Eligibility Criteria
- They encourage all eligible companies that think their technology could help solve one of the challenges to submit a proposal.
- Any incorporated company with its principal place of business in a NATO member nation that is controlled and majority owned by nationals of NATO member nations is eligible to submit a proposal. They recommend early-stage start-ups or small and medium-sized enterprises with limited experience in defence and security to apply, as these companies will be most suited to and benefit most from the programme.

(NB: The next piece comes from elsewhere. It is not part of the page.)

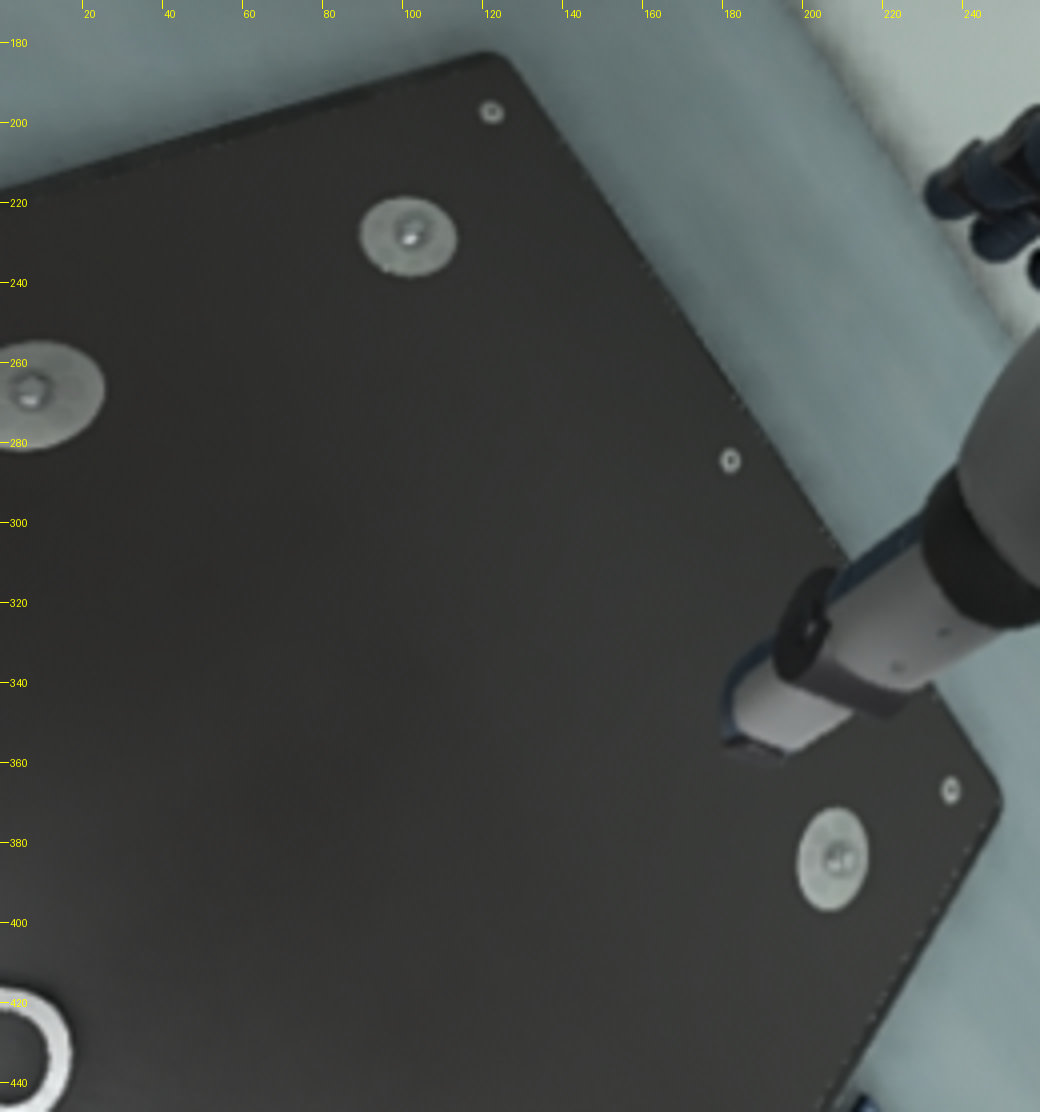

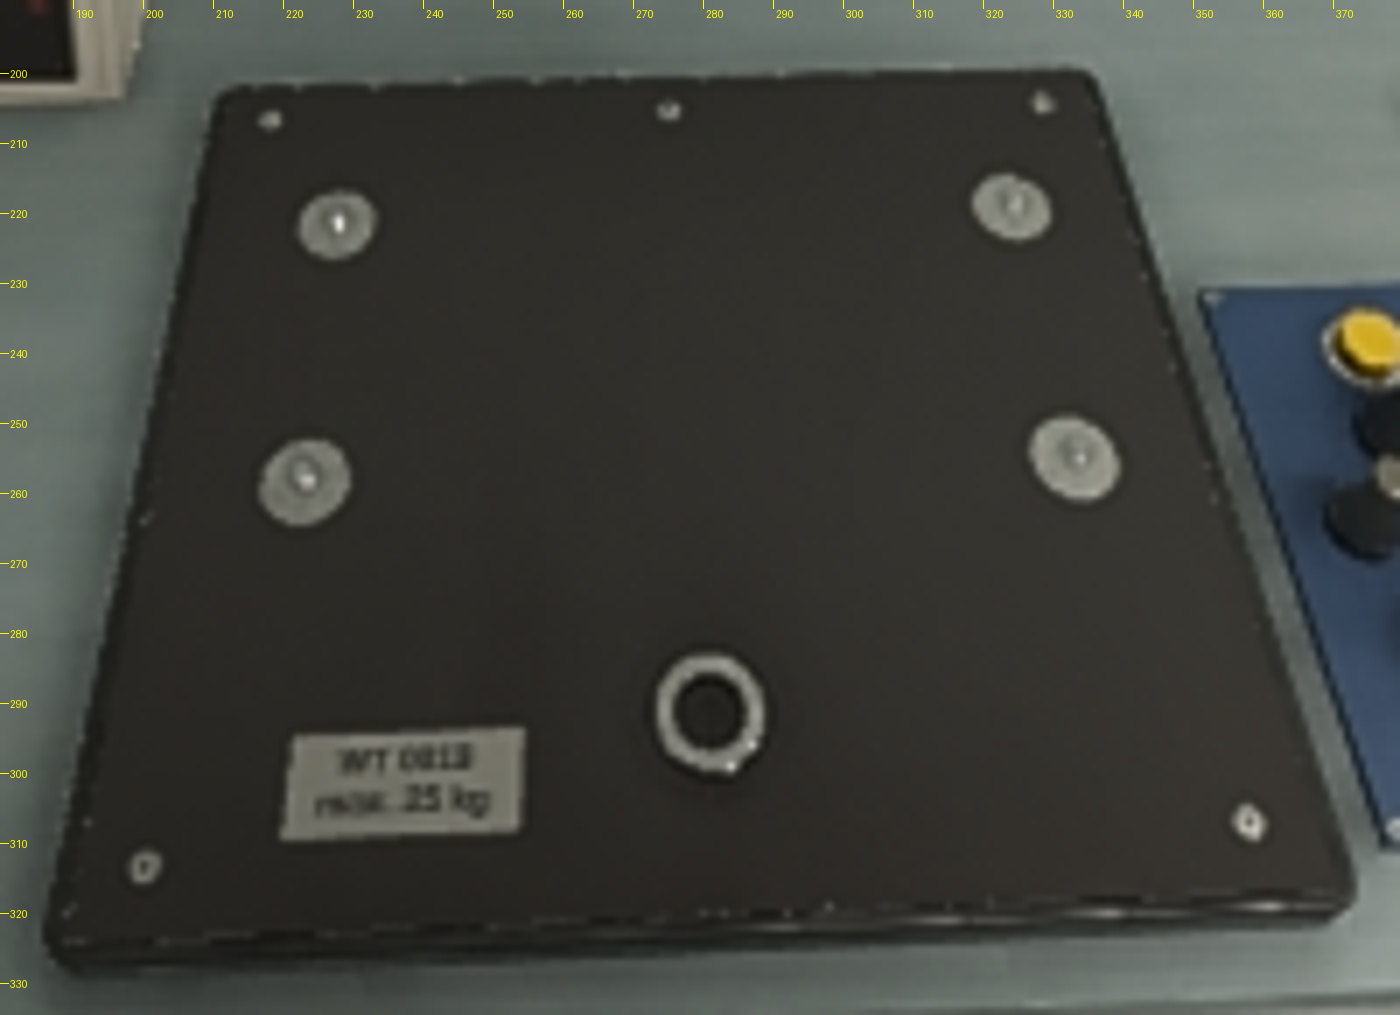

- DIANA will accept collaborative proposals as long as all member companies meet the eligibility requirements; a single company must be listed as the lead for the purposes of communication during the submission process, as well as for contracting and reporting requirements, should the proposal be selected.
- DIANA seeks technology solutions at maturity levels typically between Technology Readiness Level (“TRL”) 4-7, but lower TRL solutions that could offer significant strategic impact and higher TRL solutions that could be adapted to defence and security applications will be considered.
- DIANA focuses on dual-use technologies, which by definition have applications in both civilian and defence and security settings. In other words, DIANA does not work on weaponry, munitions, or other technology only applicable to combat—this is the scope of other programmes and agencies. The focus on dual use is integral to DIANA, and part of what makes them unique.
- Companies that signed agreements with DIANA to be part of DIANA cohorts in previous years are not eligible to apply again. Companies that submitted to previous DIANA calls but were unsuccessful are eligible (and encouraged) to reapply.